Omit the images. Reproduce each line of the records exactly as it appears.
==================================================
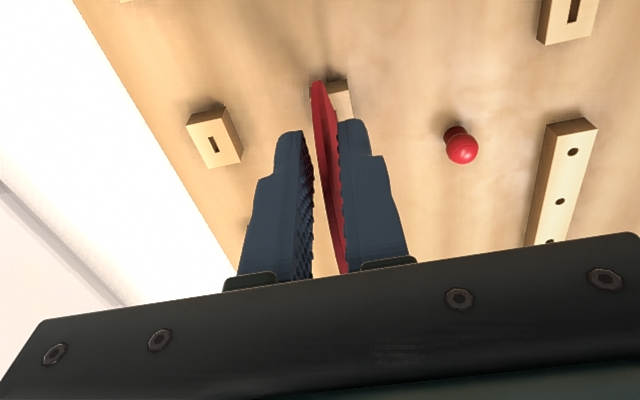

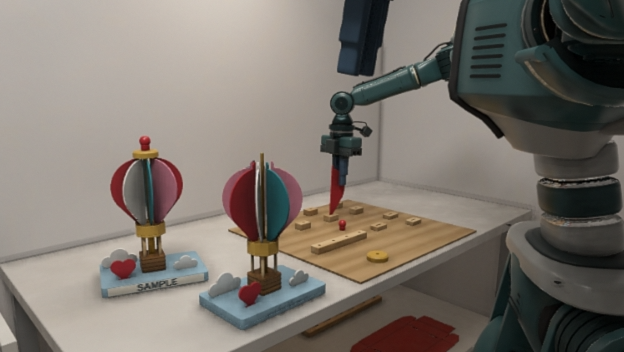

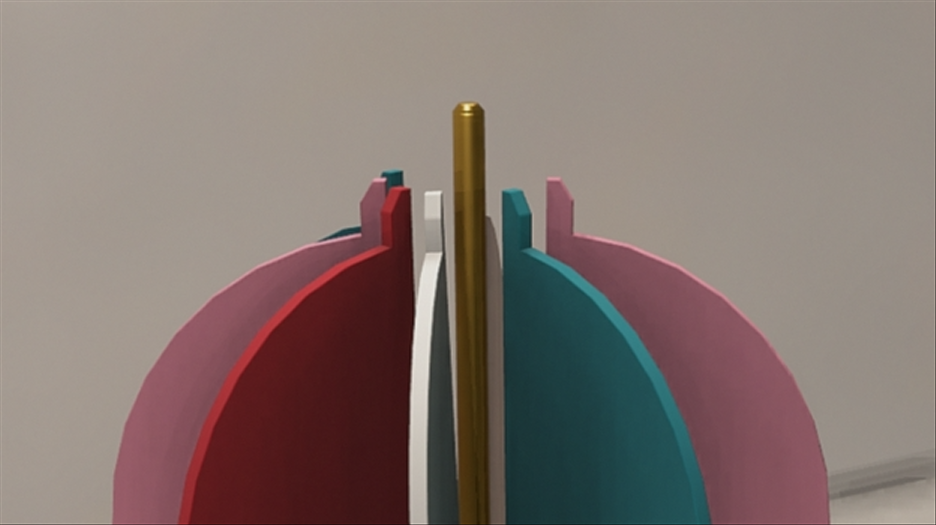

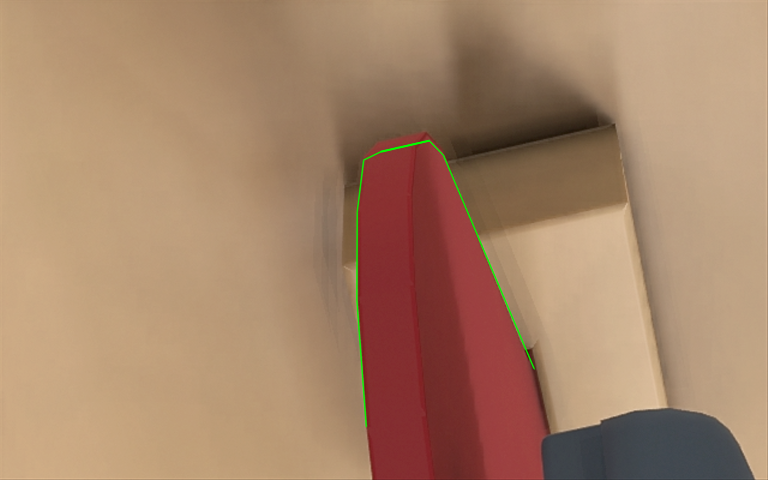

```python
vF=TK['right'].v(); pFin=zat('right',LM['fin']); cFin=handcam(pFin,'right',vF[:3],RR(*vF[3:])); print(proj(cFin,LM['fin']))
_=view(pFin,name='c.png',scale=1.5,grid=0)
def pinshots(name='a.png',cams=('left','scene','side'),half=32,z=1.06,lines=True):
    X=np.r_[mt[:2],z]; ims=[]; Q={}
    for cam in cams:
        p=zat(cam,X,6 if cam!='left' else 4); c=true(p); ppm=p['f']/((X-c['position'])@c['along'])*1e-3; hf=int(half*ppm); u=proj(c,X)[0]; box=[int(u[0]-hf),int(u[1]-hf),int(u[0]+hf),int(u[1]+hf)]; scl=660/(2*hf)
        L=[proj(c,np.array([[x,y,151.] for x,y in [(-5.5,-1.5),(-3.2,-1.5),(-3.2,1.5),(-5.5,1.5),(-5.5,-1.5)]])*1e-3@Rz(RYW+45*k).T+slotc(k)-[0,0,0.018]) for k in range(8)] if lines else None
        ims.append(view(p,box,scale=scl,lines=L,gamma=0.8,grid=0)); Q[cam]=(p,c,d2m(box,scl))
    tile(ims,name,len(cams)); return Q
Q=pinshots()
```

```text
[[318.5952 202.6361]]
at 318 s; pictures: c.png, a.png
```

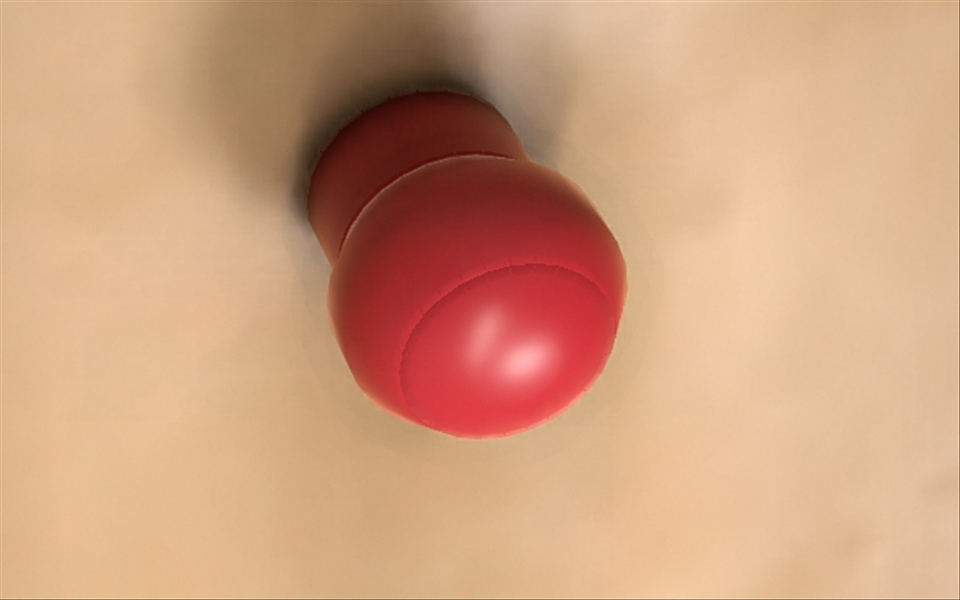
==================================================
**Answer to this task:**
```python
vF=TK['right'].v(); pFin=zat('right',LM['fin']); cFin=handcam(pFin,'right',vF[:3],RR(*vF[3:])); print(proj(cFin,LM['fin']))
_=view(pFin,name='c.png',scale=1.5,grid=0)
def pinshots(name='a.png',cams=('left','scene','side'),half=32,z=1.06,lines=True):
    X=np.r_[mt[:2],z]; ims=[]; Q={}
    for cam in cams:
        p=zat(cam,X,6 if cam!='left' else 4); c=true(p); ppm=p['f']/((X-c['position'])@c['along'])*1e-3; hf=int(half*ppm); u=proj(c,X)[0]; box=[int(u[0]-hf),int(u[1]-hf),int(u[0]+hf),int(u[1]+hf)]; scl=660/(2*hf)
        L=[proj(c,np.array([[x,y,151.] for x,y in [(-5.5,-1.5),(-3.2,-1.5),(-3.2,1.5),(-5.5,1.5),(-5.5,-1.5)]])*1e-3@Rz(RYW+45*k).T+slotc(k)-[0,0,0.018]) for k in range(8)] if lines else None
        ims.append(view(p,box,scale=scl,lines=L,gamma=0.8,grid=0)); Q[cam]=(p,c,d2m(box,scl))
    tile(ims,name,len(cams)); return Q
Q=pinshots()
```

```text
[[318.5952 202.6361]]
at 318 s; pictures: c.png, a.png
```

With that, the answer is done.